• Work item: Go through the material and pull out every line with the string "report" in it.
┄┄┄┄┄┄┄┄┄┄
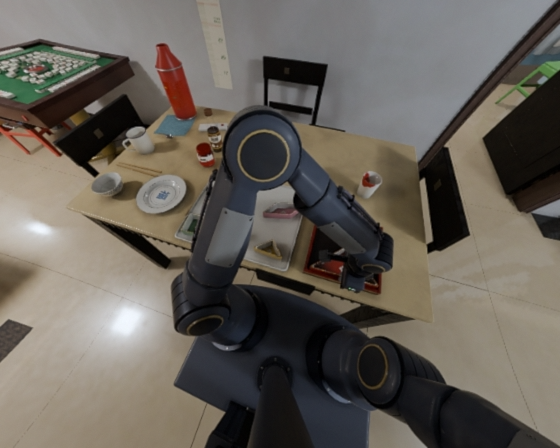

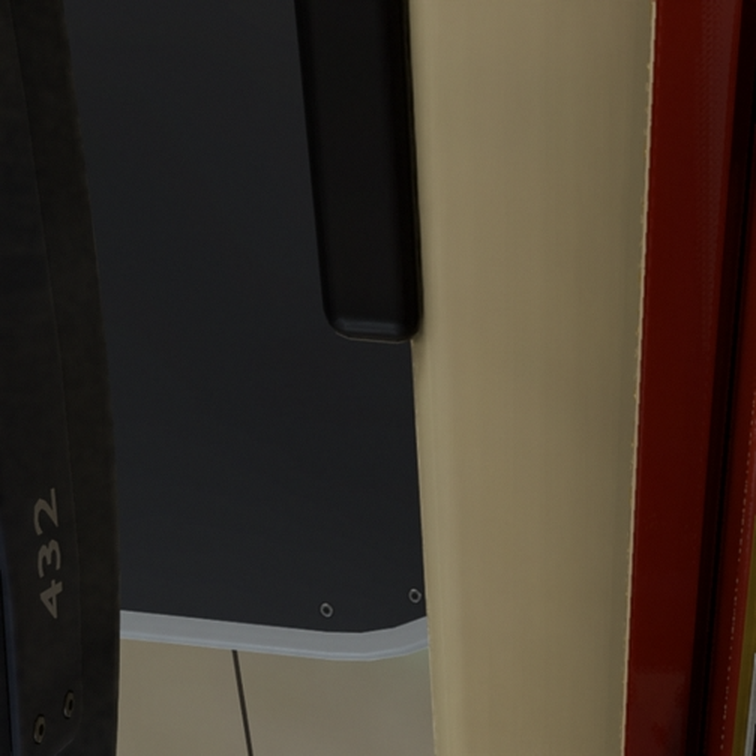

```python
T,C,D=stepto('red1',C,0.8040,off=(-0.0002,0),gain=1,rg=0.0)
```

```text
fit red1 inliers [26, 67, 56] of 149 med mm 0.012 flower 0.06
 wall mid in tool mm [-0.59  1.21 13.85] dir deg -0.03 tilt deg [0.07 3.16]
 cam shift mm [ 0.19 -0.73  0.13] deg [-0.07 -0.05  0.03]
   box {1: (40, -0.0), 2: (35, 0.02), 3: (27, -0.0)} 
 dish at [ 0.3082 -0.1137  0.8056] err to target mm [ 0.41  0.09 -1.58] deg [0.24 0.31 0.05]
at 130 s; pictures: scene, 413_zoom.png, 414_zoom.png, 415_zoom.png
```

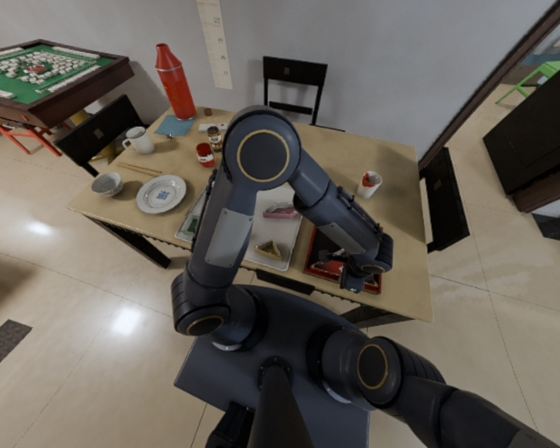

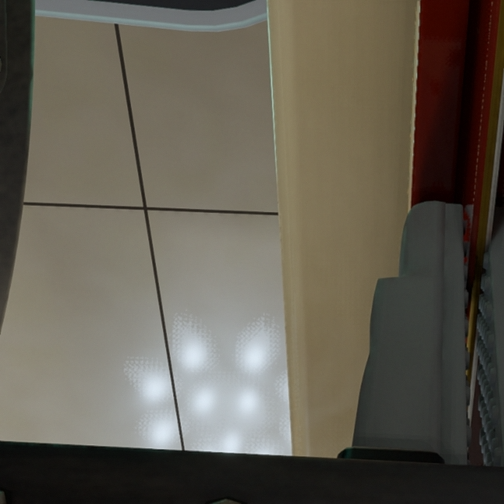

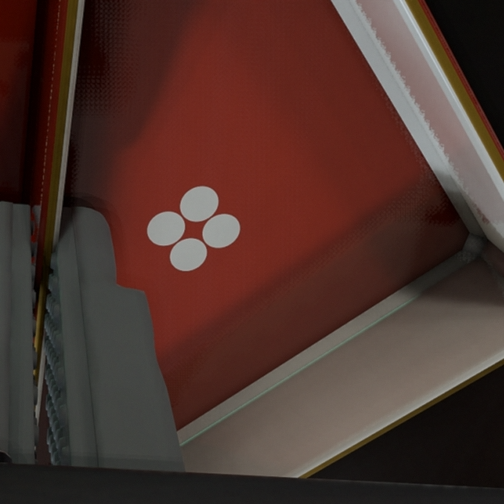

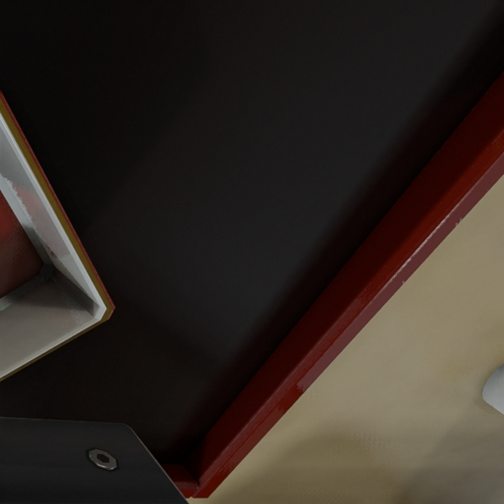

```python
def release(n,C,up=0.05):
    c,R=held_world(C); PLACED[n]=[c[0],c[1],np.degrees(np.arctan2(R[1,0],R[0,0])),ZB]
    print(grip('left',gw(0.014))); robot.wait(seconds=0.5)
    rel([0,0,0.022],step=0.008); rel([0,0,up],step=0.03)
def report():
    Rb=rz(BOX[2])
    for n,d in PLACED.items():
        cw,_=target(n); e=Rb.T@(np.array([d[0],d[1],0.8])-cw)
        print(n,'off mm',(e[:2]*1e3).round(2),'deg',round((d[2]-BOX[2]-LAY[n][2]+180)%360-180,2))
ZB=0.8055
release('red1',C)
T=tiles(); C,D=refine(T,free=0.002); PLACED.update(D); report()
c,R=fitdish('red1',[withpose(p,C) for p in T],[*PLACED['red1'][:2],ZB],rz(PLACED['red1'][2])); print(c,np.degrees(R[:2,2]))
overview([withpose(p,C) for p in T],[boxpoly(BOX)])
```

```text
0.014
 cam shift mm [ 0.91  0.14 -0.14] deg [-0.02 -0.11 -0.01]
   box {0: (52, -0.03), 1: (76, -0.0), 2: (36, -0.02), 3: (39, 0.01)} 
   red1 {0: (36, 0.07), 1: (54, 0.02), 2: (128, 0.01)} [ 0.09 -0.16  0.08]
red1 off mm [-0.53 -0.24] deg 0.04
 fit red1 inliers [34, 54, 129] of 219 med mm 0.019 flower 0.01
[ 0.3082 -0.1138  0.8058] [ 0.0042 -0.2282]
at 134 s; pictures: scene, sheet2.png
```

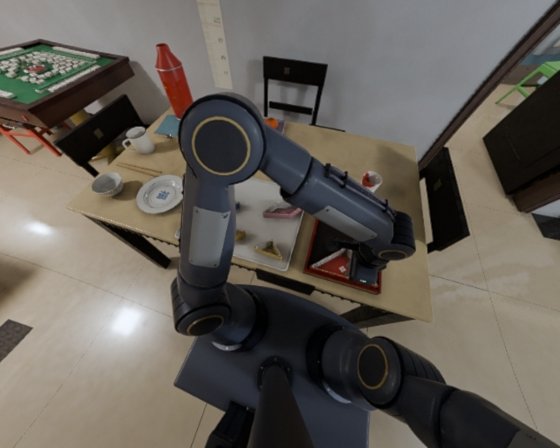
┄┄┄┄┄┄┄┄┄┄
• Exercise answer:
def report():
T=tiles(); C,D=refine(T,free=0.002); PLACED.update(D); report()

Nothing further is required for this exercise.